“Like when he goes to Fort Bragg, for example?”
“When he goes anywhere, Harry.”
“There’s a story going around that he’s going to Fort Bragg tomorrow morning.”
“Where did you hear something like that?”
“Telling you where and from whom I learned this would betray my source. And I never do that. Suffice it to say that he is close to the center of things in the White House.”
“I think this fellow is pulling your chain, Harry.”
“I think you’re being less than honest with me, Robin Redbreast, my fine-feathered friend.”
“Harry, you know I don’t like it when you call me that.”

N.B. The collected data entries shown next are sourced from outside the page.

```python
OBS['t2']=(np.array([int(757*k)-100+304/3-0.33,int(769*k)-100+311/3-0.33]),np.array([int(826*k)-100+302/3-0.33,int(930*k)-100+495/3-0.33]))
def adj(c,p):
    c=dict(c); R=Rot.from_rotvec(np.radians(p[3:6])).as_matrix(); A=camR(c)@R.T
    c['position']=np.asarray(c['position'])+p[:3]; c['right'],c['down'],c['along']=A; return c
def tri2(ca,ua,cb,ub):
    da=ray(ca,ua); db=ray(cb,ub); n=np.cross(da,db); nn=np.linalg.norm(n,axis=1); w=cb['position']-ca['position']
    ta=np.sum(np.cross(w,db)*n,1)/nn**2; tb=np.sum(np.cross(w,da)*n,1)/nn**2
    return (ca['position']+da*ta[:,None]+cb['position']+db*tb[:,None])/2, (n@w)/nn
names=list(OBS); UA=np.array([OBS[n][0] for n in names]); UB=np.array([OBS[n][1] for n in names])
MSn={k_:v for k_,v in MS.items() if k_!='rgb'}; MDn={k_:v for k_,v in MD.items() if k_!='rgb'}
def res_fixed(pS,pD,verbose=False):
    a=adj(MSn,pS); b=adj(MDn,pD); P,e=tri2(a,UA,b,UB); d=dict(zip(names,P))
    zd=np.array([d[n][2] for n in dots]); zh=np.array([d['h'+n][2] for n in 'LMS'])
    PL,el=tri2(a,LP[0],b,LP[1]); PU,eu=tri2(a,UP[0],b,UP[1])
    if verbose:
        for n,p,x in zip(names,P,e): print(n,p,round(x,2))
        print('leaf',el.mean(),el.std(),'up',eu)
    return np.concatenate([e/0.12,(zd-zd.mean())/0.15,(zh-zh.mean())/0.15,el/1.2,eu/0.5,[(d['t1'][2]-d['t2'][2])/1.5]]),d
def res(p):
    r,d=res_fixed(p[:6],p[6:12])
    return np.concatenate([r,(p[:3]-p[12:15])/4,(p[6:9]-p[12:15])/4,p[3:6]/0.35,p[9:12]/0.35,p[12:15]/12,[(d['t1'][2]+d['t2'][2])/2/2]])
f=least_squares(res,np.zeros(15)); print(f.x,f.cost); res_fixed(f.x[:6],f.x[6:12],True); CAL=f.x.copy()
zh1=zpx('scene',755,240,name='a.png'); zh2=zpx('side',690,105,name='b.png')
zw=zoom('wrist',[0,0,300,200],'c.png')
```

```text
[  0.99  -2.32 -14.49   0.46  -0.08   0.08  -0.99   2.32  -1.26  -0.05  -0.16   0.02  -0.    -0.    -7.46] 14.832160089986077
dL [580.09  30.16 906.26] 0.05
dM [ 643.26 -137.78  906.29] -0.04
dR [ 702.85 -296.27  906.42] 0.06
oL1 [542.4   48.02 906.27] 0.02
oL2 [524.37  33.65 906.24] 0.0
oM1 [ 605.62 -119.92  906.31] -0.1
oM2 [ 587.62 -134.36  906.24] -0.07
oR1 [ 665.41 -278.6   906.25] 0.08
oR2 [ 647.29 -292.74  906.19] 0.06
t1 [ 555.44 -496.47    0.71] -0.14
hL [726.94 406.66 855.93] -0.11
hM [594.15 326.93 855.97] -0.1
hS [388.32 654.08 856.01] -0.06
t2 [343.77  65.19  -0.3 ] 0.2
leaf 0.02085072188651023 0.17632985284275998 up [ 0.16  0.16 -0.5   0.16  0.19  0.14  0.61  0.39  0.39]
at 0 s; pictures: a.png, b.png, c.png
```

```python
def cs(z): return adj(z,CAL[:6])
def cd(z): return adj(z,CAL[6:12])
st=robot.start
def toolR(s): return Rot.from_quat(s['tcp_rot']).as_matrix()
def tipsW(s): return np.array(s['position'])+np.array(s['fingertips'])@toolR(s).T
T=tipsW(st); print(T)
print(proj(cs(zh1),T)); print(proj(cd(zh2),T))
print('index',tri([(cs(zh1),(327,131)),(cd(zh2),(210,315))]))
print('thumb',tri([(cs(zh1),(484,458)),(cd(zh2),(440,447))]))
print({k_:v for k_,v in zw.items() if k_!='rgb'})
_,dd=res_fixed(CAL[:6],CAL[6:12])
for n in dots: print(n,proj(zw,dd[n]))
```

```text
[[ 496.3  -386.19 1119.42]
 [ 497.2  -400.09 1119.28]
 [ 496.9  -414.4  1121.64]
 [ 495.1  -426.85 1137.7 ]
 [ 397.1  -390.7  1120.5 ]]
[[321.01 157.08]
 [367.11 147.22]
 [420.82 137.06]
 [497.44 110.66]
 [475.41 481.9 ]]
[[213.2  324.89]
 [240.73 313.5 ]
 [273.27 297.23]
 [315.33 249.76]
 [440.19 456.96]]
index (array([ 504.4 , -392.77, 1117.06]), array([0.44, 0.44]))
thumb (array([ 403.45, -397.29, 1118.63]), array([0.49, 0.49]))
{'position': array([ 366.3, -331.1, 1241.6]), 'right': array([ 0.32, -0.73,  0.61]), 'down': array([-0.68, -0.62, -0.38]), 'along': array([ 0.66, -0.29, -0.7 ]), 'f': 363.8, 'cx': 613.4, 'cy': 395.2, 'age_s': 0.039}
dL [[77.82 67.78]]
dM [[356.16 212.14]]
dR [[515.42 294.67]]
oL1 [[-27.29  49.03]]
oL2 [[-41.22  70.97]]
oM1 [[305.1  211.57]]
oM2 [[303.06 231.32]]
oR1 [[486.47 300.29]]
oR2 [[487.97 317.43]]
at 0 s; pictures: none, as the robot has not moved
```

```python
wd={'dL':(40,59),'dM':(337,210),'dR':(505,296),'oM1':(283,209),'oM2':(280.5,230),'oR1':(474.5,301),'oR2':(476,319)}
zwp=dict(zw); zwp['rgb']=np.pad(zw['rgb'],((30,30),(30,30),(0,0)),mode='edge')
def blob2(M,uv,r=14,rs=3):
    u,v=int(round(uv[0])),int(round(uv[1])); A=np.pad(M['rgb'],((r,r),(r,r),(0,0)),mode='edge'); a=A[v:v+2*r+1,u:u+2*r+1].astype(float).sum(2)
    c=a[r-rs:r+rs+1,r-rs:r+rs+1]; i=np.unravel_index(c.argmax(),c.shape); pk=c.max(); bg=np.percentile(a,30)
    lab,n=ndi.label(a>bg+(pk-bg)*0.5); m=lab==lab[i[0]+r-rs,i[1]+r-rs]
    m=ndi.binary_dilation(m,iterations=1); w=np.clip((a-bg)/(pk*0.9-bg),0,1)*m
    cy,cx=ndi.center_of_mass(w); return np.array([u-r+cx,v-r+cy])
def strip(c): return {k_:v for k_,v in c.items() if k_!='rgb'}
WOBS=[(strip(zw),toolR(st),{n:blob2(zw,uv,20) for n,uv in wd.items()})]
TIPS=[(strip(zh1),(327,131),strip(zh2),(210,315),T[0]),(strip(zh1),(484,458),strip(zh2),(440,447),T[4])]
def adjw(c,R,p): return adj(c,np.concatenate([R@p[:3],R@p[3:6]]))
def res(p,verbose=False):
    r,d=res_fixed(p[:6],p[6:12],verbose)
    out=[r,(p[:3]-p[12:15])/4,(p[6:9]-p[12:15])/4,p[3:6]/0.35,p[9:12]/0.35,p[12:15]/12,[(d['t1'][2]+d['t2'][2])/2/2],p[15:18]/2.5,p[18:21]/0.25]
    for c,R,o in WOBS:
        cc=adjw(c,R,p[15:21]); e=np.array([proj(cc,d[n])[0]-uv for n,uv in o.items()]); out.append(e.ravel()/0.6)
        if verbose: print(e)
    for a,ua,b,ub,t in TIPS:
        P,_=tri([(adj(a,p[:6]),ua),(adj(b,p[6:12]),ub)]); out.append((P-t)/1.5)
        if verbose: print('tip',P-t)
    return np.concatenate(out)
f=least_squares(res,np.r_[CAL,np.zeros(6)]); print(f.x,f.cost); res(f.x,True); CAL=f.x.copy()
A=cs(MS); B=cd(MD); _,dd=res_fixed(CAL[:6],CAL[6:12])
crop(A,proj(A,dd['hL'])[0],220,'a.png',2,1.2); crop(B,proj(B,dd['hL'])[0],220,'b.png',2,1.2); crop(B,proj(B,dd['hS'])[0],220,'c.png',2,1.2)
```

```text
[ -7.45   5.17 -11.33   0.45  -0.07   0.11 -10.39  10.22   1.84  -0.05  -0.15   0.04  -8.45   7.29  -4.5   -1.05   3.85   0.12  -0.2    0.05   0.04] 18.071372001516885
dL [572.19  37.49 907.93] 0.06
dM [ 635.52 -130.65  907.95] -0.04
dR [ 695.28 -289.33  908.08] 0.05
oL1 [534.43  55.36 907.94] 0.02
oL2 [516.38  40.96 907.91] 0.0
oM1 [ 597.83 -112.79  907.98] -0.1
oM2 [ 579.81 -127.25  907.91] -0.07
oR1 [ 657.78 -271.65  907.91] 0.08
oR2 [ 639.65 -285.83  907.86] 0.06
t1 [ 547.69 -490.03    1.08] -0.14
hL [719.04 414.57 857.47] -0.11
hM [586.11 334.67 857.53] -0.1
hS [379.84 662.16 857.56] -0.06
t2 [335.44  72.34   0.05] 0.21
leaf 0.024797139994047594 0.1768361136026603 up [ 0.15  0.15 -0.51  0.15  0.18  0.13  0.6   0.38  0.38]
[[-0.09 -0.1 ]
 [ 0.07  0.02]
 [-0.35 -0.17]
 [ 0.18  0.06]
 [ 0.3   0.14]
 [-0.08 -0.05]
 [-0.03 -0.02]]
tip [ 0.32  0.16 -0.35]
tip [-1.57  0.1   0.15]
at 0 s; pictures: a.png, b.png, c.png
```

“I know. That’s why I do it. You leave me no choice but to go on the air tonight — probably on Wolf News at Five O’clock with J. Pastor Jones, or on Andy McClarren’s As the World Spins at seven, or maybe, probably both, with the story that President Clendennen is about to make a secret trip that Presidential Spokesman—”
“That’s Spokesperson, Harry,” Presidential Spokesman Hoboken interrupted. “Spokesperson. There is absolutely no sexism in the Clendennen White House.”
“… refuses to talk about.”
“Can we go off the record here, Harry?” Hoboken asked.
“What would be in that for me?”
“The gratitude of the President.”
“Gratitude for what?”
“Are we off the record?”
“Momentarily.”
“Gratitude for understanding a certain problem he and the First Lady are having.”
“That wouldn’t have anything to do with the First Mother-in-Law being a world-class boozer, would it?”
“Hypothetically speaking, Harry—”
“We’re back on the record, Robin Redbreast,” C. Harry said. “The last time you sucker punched me with that hypothetical business, I swore I’d never let you do it again.”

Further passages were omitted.